Italian right-wing homosexual writer Nino Spirlì doesn’t like the new fashion of “emasculating” the males, because he likes them, but not like this. Piece translated in exclusive for F&FW.
Then, they found out the Linetti Gel to fix their hair and make them shine. Then, the barbers started dying black (red, I’d say) sideburns and eyebrows of the most mature and vain.
During the seventies the children of the flowers used to smell like dead goats in the Sahara. A dim light of hope for the resurrection of the old fashioned male…
But the nineties started spraying unisex perfumes over all the bodies, without exclusion: from the worker to the lawyer, from the truck driver to the priest, passing through the architect, the surgeon, the patient laid on the couch of the operating theatre. Even the dead and the gravedigger smelled of perfume. A phoen of perfume, a monsoon of perfume, a hurricane of perfume began to hit all the male gender of the human species.
Damned, at last, that 2.0, that made the Male sink into the abyss of laxity with all his testosterone. An army of hetero-faggots hit the planet.
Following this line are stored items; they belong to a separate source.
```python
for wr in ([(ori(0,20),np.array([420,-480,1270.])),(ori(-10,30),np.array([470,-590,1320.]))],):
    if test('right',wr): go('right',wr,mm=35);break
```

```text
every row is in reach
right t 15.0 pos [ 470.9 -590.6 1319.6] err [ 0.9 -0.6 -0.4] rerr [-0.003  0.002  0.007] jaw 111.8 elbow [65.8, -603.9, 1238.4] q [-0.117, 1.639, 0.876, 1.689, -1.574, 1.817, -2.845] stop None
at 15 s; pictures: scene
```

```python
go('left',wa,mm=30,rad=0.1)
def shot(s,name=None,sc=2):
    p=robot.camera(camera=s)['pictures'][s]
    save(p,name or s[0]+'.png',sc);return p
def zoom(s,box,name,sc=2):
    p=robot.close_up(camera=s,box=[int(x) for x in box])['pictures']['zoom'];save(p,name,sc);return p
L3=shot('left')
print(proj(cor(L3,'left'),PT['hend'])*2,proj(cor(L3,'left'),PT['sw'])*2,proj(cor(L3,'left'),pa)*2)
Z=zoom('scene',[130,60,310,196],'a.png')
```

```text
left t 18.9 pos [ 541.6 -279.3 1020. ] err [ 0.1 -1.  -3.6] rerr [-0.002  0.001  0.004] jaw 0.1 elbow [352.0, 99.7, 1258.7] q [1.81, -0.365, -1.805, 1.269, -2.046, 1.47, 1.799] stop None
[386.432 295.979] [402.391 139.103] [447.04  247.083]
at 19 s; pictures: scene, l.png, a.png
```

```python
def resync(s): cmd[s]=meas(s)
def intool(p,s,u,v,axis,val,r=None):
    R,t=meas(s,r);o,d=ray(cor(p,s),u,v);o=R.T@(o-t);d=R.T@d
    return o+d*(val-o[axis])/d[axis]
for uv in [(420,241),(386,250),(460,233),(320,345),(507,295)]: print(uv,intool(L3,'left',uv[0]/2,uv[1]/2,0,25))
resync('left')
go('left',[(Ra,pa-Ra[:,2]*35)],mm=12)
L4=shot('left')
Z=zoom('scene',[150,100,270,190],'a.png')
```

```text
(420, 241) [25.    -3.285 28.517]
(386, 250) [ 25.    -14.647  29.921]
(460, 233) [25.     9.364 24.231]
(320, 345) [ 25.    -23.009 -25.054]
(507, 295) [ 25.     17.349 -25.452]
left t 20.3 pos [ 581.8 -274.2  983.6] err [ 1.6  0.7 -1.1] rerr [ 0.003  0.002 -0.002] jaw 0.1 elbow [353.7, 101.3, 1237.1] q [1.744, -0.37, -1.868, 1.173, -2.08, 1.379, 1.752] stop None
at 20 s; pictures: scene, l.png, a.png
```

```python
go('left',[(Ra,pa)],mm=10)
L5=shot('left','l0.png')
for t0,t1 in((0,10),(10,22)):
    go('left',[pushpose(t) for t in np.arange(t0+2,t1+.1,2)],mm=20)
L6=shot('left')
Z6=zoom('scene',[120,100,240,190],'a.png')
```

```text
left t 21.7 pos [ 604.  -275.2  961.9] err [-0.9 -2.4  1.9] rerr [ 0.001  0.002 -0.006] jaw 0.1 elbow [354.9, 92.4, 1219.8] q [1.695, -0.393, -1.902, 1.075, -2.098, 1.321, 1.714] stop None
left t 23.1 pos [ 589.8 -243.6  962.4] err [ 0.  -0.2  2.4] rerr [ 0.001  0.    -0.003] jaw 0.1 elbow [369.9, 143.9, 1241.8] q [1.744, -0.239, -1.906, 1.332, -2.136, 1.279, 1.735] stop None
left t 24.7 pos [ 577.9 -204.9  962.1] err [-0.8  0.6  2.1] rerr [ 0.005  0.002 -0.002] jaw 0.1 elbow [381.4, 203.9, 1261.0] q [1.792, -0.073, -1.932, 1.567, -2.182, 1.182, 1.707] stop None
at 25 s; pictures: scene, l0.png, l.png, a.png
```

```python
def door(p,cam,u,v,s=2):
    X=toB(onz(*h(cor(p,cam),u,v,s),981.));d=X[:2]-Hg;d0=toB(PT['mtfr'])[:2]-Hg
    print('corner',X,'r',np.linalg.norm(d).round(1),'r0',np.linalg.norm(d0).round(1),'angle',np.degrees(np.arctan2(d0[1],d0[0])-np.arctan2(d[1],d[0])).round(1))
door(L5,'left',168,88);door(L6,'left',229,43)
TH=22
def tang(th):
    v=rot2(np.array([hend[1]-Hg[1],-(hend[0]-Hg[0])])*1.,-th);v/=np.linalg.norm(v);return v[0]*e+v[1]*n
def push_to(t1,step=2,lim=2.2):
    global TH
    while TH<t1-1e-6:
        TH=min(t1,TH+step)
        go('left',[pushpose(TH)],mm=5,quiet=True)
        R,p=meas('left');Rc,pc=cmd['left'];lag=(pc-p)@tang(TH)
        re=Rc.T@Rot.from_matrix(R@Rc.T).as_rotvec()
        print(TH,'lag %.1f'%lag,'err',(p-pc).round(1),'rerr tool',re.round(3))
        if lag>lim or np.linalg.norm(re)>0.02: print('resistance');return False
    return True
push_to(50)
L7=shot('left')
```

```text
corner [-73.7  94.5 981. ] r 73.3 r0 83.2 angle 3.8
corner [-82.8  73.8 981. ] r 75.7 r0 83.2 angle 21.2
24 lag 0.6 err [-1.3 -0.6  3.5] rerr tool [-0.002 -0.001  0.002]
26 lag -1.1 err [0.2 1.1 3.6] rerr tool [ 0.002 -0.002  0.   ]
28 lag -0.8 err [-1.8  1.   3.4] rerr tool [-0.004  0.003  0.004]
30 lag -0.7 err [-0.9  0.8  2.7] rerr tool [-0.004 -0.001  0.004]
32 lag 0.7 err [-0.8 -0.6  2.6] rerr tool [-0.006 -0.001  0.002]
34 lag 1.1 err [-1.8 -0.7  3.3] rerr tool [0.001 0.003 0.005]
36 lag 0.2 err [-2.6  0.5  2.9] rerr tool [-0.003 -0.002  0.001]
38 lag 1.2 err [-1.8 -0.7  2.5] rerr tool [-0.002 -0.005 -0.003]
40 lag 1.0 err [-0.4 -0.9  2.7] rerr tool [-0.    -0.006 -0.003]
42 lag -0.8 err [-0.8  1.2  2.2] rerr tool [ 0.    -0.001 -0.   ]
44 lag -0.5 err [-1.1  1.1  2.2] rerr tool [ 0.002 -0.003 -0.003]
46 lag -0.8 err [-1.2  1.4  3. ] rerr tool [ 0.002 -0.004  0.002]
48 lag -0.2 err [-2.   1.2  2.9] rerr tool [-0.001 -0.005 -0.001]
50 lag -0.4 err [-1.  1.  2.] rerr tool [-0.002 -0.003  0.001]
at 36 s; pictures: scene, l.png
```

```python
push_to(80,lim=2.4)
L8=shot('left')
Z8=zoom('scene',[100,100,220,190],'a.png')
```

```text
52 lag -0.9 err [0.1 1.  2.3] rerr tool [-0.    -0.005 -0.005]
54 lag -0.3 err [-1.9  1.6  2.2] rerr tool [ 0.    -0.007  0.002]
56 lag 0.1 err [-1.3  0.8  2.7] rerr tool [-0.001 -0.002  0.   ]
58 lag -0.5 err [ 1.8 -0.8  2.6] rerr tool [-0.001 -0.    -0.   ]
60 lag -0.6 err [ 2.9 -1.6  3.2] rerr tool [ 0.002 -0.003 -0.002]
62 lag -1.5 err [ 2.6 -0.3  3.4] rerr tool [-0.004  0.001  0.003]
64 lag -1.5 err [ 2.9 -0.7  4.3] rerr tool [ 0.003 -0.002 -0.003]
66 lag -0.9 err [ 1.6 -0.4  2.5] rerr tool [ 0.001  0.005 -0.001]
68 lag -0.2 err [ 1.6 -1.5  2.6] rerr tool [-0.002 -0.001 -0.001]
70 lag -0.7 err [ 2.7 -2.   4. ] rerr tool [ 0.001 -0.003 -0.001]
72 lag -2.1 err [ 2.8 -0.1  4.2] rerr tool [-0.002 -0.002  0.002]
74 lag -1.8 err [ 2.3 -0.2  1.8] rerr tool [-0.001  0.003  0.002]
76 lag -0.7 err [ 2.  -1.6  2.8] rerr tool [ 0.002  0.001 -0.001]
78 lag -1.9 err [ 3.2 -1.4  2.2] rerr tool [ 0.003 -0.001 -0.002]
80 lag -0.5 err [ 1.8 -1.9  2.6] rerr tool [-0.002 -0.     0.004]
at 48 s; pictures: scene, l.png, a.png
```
Depilated till the inside of the buttocks, you can’t find a hair on the body of the males not even if you pay it in gold. The remove everything: eyebrows, hair of the nose, of the ears, beard, moustache, armpit’s hair, the ones on the chest, on the shoulders, the back, the buttocks, the pubis, the thighs, and legs and toe-fingers. They courageously arrive at the scrotus. If they could they would act on the intestinal villi.
They use make up on skin spots and on the shadows under the eyes. They know more than an old slut about rouge and foundation. Many dare the “coloured lip balm”.
The cyborg put coloured contact lens on the iris and transform themselves, in a flash, into horrid human muppets.
I saw nails varnished red and black, earrings and fans even more exaggerated than mine. And they swear they are not fags. Fags who, by the way, show off hair on the face and on the chest as if they were wearing a fur of silver minks and foxes died by electric shock.
How do people change, I thought last night, sat under the verandah of a well known café in the via Marina of Reggio Calabria. Once upon a time men used to talk about “hair” (meant as pussy et. sim.), nowadays they exchange the addresses of the esthetic centres where they can make their personal superfluous be eradicated with warm wax.
A shame as long as the Boot (Italy Ed.)!
As long, I’d say, as the fantasy of some cunning fellow who’s “fagotising” them in entire platoons to be able to make a profit from it.
And, so, the last stunt: silk and lace lingerie for men.
I, if it comes to me one who under the jeans displays a culotte, will kick his ass until the depilated hair grow back again! Even less (so to anticipate some turds who were about to write it)am I ready to wear it myself, the lingerie frou-frou.
The last rubbish of the fashion must be discouraged now, before it reaches the ears of the youngest, who could memorize it in their DNA.
Women control their husbands, soldiers do it with their comrades, university students teach it to the prof.s and the prof.s turn down even the best students, if down under they hide a frivolitè lace or even only a more prudish St. Gallen.
Delation, in these cases, saves a life. Human.